A subtitle to this post might be “Or: Why the Theory of Urban Amenities is a Mortal Threat to the GOP’s Economic Agenda.” I’ve been immersed in economics in my first semester of grad school; I’m taking a course on economic development, and another one which is heavy on the economic aspects of urban developments. With economic considerations in my head, a couple of recent stories out of Tennessee, of all places, caught my eye.
The first was the relatively well-publicized battle by the United Auto Workers to unionize a Volkswagen plant in Chattanooga. Though it ended in defeat for the unionization effort (a result which has, rightly, resulted in a lot of self-examination by the campaigners), the Chattanooga fight was remarkable even before that for its unusual dynamics. The automaker, unusually, didn’t oppose, and indeed welcomed the unionization effort. Apparently in VW’s German plants the standard practice is for management to run the plant together with a labor-organized “works’ council,” and labor holds a strong position on the automaker’s board. The opposition to the union came, then, not from the employer but from outside forces–local and state Republican officials and national conservative groups. Ultimately, the scare tactics employed by the anti-union forces (associating the UAW with President Obama, threatening that VW would not bring a new plant to the area if the original one unionized), prevailed.
The second story is out of Nashville. There, the mayor and others have been trying for years to bring Tennessee’s first high-capacity transit line, the Amp bus rapid transit line, to fruition. The battle over the line has been ugly, breaking down largely along racial and class lines. This week, Republican state lawmakers proposed an amendment to a bill that would ban the key aspect of the Amp, the dedication of center lanes to the buses on some streets. The reaction among many in Nashville has been, from what I can gather on Twitter, furious; many are dumbfounded that the state would interfere with Nashville’s attempts at progress in such a petty, mean-spirited way. (Though really, they shouldn’t be; just look at the antagonistic relationship between New York State and New York City on transit issues. State governments rarely look out for the interests of their cities.) Of course, part of the attempt at destroying the Amp project is simple reactionary conservatism; old white men rarely understand transit as anything other than a conveyance for the Great Other, and it’s often perceived as a blue-state luxury. What’s more remarkable to me, though, is that Amp seems to have strong support from Nashville’s business community. Apparently, supporting businesses looking out for the interests of their city isn’t “pro-business.”

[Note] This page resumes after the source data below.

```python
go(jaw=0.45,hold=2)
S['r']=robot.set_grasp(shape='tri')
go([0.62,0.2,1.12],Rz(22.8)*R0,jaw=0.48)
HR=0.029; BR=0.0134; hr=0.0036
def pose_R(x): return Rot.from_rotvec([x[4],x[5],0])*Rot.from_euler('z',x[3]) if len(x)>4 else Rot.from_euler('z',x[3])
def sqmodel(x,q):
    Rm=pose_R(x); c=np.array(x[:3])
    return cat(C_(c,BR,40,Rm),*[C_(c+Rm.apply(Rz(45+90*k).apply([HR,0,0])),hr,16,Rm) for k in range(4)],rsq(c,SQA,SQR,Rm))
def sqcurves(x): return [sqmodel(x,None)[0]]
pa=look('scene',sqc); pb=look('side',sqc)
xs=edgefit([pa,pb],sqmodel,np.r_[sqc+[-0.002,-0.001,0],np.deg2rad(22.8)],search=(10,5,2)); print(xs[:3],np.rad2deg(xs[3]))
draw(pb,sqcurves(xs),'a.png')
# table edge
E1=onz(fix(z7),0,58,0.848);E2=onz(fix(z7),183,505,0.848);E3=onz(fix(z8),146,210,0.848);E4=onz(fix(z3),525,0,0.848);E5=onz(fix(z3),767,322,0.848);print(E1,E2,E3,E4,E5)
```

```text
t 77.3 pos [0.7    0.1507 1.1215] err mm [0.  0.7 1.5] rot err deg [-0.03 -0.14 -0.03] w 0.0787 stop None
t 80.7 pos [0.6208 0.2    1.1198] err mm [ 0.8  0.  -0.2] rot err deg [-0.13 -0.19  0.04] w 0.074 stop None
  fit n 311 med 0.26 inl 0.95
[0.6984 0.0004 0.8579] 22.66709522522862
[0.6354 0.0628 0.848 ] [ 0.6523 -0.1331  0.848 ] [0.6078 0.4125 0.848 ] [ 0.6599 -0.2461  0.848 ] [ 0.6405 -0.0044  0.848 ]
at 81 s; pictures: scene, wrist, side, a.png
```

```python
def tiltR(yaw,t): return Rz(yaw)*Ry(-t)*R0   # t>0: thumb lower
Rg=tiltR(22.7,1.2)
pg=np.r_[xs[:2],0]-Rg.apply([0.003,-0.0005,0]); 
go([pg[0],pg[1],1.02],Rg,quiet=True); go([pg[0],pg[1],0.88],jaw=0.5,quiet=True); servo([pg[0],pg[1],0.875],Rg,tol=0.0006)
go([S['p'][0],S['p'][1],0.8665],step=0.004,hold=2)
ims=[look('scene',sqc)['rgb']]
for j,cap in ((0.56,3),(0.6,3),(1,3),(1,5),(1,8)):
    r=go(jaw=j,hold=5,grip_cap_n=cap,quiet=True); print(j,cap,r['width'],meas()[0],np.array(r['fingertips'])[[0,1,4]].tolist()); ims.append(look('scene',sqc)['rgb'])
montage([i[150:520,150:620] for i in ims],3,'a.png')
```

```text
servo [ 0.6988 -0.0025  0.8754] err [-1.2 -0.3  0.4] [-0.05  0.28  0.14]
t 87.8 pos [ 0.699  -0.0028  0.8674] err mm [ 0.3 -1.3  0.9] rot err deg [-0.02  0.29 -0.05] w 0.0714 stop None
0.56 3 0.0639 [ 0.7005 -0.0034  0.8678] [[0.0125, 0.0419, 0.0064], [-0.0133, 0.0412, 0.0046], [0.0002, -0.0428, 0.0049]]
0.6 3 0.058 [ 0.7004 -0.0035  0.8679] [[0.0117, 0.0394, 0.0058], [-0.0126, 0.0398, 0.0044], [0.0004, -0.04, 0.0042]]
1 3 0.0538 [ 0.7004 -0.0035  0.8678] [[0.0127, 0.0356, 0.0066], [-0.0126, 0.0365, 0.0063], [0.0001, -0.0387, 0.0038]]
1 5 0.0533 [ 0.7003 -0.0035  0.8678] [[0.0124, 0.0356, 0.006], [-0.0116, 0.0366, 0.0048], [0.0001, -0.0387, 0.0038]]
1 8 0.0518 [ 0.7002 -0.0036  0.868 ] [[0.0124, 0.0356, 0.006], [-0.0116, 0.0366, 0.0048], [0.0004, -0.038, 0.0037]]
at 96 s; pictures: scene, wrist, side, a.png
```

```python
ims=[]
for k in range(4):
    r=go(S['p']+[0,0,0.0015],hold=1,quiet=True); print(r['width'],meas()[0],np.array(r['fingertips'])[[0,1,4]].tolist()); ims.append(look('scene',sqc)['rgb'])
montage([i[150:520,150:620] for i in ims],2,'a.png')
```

And that, I think, gets to the central idea of what I’m trying to tease out here. The common thread between the two Tennessee stories is the economic idea of amenities–that is, that there are certain things government, employers, and others can do to grease the wheels and make work and public life a little more efficient. Volkswagen wanted to allow the UAW into its plant because doing so would allow them to set up a works council, an industry best practice that gives assembly-line workers more input into the way the plant is run. Does doing that concede a little power to the workers, and make production maybe a little less efficient in the short run? Would unionization mean shelling out more in salary and benefits? Sure. But VW understood that in the long-run, providing workers with certain amenities can make production more efficient. In Nashville, business leaders understand that the only realistic way to combat urban transportation congestion is through transit, and that to attract the kind of young, talented workforce the growing area needs the infrastructure needs to exist for a low-car lifestyle to be possible. And they’re willing to put their tax dollars where their mouths are. Urban amenities matter. You might have to spend more money now, but it’s an investment–it will pay off down the line.
And it’s that idea–of investment in amenities leading to longer-term growth–that the GOP in Tennessee apparently finds so threatening. The idea that investment in amenities can lead to longer-term growth and development flatly contradicts essentially the GOP’s entire economic platform, which can be characterized by the word “cheap”: cheap labor, cheap taxes, cheap goods. The idea that in order to achieve the latter you might occasionally want to invest in the first two is anathema to many Republicans, to the point that they’re willing to throw aside their “pro-business” image in order to prevent it happening. If you hear a faint whiff of desperation there, I don’t think you’re alone. The idea that businesses might be willing to invest in amenities for their workers or for their cities holds the potential to bring the logic of the GOP’s entire economic platform (such as it is) crashing down around them. It must be terrifying. And it’s already started.